Patient Positioning and Draping

Positioning of the patient depends upon the laparoscopic procedure to be performed. Most pelvic laparoscopic procedures are performed with the patient in a supine, low-lithotomy position with the arms secured at the sides of the body. In contrast, upper tract laparoscopic procedures are performed with the patient in the flank position.

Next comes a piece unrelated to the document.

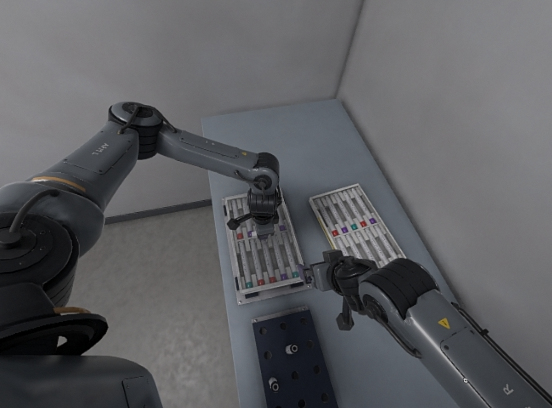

In the lateral position, all bony prominences must be carefully padded. The patient is securely fastened on the operating table by two to three circumferential wraps of a 6 inch cloth adhesive tape and a belt. In the lateral position, the bottom leg is flexed approximately 45° while the upper leg is kept straight; two to three pillows are placed between the legs as a cushion and also to elevate the upper leg so that it is on the same level as the flank, thereby obviating any undue stretch on the sciatic nerve. Similarly, an axillary roll is positioned below the dependant axilla to prevent brachial plexus injury. The head and upper extremities are placed in a neutral position. We prefer the use of a double arm board for positioning the upper extremities. Application of active warming systems may prevent hypothermia should a lengthy laparoscopic procedure be anticipated. Similarly, use of pneumatic compression stockings is helpful in minimizing postoperative thromboembolic events. Previous incisions and scars and the surface anatomy is clearly marked prior to surgical preparation, and draping is commenced.

Before major laparoscopic procedures, a naso- or orogastric tube and a Foley catheter are usually placed to decompress the stomach and bladder, respectively, thereby decreasing the chance of injury of abdominal contents during insertion of the Veress needle and the initial trocar.